A esse respeito, o Ministério do Interior da Síria disse em uma declaração em sua conta do Telegram que "Jaramana registrou confrontos intermitentes entre grupos de pessoas armadas, alguns da área e outros de fora dela, após a disseminação de uma mensagem de áudio que inclui insultos sobre o santo profeta Maomé (...) e incitação e discurso de ódio nas redes sociais".
"Os combates causaram várias mortes e ferimentos, incluindo membros das forças de segurança mobilizadas na área", confirmou, antes de acrescentar que o Ministério da Defesa enviou reforços à área para "proteger os residentes e manter a paz na comunidade".
A esse respeito, ele enfatizou que "um cordão de segurança foi imposto na área para evitar a recorrência de tais incidentes" e mostrou seu "compromisso" de "processar os envolvidos" e esclarecer "a identidade da pessoa responsável pelo áudio que insultou o Profeta Maomé".
"Não mostraremos misericórdia ao levar à justiça qualquer pessoa que tenha contribuído para incitar o caos e minar a estabilidade", disse o Ministério do Interior da Síria após os confrontos, um novo sinal de tensões intercomunitárias no país asiático.
O Conselho Espiritual da comunidade drusa emitiu uma declaração alertando contra a "sedição" e denunciando os "insultos" contra Maomé, ao mesmo tempo em que conclamou as autoridades a assumirem suas responsabilidades e interromperem as "campanhas de traição" e "discórdia".

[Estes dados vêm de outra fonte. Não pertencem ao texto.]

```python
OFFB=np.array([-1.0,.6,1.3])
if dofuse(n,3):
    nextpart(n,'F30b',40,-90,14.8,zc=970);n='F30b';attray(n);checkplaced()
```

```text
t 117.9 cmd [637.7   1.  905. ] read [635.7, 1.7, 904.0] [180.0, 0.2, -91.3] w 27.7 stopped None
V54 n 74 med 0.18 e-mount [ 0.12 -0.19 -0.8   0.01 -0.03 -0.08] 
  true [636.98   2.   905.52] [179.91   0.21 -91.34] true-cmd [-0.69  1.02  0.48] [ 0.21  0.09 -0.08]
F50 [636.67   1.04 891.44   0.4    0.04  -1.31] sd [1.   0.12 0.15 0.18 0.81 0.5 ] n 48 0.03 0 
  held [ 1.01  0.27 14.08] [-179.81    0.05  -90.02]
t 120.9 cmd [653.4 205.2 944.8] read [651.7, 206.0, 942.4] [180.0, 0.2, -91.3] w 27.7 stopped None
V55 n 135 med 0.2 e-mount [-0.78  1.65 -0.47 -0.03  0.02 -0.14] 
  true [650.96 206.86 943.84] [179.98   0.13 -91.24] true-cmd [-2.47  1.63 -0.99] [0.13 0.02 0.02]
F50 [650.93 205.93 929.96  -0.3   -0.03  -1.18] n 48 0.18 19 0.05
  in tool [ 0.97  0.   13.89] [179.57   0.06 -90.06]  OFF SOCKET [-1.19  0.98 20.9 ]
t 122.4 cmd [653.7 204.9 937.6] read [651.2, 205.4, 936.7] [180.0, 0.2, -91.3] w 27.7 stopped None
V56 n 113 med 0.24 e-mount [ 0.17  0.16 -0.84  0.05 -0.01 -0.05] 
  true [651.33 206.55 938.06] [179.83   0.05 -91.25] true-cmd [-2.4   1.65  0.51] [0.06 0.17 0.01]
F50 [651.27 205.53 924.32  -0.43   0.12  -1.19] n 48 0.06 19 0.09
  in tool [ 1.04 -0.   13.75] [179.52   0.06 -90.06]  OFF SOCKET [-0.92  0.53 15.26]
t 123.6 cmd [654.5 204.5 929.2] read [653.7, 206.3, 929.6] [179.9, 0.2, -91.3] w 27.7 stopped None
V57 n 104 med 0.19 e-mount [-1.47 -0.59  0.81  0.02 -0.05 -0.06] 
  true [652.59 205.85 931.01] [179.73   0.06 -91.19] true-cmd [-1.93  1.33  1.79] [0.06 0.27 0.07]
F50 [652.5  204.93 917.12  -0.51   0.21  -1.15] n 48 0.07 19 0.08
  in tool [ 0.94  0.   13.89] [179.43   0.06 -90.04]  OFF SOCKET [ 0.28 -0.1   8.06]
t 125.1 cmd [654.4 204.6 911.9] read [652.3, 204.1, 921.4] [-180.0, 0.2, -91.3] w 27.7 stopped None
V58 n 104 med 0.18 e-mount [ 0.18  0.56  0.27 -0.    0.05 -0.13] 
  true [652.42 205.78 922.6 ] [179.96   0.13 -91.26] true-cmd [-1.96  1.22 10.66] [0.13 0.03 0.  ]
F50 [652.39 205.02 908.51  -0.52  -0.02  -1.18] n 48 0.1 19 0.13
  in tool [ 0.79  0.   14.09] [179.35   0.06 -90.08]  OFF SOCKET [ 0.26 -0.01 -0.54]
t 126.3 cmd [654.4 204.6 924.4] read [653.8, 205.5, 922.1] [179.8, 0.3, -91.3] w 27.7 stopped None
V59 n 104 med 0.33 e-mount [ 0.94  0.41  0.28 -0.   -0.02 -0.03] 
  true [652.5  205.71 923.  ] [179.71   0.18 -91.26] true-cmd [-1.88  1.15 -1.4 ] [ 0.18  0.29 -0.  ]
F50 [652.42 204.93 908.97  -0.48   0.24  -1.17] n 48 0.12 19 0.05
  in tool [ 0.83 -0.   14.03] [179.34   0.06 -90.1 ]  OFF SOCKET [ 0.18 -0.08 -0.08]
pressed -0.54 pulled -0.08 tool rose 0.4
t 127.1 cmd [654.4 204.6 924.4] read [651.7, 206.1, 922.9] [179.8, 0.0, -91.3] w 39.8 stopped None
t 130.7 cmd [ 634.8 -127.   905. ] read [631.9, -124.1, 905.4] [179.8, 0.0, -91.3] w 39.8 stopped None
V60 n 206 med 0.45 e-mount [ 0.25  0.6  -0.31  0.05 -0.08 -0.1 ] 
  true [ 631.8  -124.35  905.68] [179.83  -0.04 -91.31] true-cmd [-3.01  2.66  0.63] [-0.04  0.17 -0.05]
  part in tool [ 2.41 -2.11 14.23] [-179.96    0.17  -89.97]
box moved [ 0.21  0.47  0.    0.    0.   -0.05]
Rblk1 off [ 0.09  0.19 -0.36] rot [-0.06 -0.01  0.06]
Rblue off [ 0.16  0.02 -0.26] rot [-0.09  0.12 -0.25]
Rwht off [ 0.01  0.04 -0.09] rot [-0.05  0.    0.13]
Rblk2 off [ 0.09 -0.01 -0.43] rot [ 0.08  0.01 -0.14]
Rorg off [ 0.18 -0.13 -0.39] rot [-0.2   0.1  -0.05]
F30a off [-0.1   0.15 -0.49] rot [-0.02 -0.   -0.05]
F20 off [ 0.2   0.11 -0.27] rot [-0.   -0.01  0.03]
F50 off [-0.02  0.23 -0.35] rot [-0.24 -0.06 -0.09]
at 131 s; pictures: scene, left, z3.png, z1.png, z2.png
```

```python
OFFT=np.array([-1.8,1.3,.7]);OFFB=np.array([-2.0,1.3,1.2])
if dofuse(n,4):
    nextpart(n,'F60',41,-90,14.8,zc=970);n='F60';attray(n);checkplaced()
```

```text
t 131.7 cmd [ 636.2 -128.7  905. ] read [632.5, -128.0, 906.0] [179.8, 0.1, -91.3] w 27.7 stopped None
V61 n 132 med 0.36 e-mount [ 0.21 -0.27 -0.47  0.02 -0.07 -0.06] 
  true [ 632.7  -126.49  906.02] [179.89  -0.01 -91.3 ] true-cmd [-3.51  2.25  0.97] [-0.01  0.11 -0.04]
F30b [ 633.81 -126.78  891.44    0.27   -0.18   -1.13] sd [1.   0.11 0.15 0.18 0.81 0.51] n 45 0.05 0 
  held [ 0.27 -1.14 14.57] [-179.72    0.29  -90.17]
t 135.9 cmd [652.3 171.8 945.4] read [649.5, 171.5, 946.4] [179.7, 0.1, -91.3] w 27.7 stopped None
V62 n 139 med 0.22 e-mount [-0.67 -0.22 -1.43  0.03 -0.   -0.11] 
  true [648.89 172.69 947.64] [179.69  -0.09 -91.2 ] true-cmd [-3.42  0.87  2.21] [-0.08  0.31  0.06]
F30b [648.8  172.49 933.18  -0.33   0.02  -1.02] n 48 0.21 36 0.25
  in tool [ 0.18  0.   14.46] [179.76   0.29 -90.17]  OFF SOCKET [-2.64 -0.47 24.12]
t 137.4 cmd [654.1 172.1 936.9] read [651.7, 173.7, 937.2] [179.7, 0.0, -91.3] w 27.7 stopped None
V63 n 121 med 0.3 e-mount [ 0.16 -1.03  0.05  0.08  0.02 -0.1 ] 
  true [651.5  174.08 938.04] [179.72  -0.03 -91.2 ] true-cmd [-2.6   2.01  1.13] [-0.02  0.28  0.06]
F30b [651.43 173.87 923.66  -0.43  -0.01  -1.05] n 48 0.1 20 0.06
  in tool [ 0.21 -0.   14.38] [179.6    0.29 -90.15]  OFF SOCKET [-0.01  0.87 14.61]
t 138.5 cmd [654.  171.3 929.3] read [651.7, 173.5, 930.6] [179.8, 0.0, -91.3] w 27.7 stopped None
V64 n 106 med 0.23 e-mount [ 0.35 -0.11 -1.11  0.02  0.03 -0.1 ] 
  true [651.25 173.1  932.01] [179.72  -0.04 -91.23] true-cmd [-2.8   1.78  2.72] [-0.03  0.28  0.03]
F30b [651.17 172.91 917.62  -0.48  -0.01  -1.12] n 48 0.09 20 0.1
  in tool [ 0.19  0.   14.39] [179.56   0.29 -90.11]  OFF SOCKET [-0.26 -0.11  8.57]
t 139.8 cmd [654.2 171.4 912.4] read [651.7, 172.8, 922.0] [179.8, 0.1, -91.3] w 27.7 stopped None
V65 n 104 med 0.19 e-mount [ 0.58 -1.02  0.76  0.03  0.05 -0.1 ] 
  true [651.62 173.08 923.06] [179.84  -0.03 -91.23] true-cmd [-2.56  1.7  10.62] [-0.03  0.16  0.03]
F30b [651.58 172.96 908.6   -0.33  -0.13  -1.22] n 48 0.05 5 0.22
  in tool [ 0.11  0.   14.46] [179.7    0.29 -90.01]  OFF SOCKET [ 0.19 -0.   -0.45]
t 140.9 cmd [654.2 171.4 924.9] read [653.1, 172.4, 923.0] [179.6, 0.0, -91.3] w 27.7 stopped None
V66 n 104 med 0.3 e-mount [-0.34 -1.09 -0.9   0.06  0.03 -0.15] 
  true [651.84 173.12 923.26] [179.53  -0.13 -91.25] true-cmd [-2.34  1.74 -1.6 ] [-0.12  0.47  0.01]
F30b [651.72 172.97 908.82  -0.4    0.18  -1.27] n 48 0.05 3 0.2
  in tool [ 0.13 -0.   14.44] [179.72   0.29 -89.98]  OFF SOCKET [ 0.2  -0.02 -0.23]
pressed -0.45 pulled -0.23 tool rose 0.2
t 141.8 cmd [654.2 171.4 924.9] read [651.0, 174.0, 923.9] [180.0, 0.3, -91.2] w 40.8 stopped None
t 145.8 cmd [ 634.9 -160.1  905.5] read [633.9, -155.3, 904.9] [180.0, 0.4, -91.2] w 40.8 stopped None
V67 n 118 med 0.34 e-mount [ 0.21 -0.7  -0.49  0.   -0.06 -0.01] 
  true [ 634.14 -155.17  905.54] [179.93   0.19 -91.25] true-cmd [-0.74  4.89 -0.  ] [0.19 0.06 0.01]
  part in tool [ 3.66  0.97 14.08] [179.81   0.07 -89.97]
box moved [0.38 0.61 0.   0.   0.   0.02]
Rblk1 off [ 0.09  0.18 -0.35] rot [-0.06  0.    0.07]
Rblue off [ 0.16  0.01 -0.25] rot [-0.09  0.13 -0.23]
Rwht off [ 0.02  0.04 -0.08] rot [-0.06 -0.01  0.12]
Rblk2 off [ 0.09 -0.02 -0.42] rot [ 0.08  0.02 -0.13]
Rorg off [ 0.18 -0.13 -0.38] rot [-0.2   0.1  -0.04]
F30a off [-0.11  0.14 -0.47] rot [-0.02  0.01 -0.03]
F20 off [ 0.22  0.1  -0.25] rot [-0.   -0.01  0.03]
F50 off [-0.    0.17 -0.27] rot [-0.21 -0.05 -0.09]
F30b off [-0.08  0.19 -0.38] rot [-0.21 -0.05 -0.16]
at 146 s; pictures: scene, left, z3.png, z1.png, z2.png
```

O vilarejo, que tem maioria drusa e cristã, está localizado a cerca de três quilômetros a sudeste de Damasco. O local, que abriga vários mausoléus e igrejas drusos, fica próximo ao bairro de maioria cristã da capital síria e tem sido palco de vários confrontos entre milicianos drusos e forças de segurança nas últimas semanas.
O Ministério da Defesa de Israel enfatizou em 1º de março que o exército havia recebido ordens para se preparar para defender a cidade e seus residentes. A comunidade drusa é uma minoria na Síria, onde vive mais da metade dos cerca de um milhão de drusos do mundo.
Parte dessa população vive nas Colinas de Golã, um território que Israel tomou da Síria durante a Guerra dos Seis Dias (1967) e a Guerra do Yom Kippur (1973) e anexou de fato em 1981, um movimento não reconhecido pela comunidade internacional.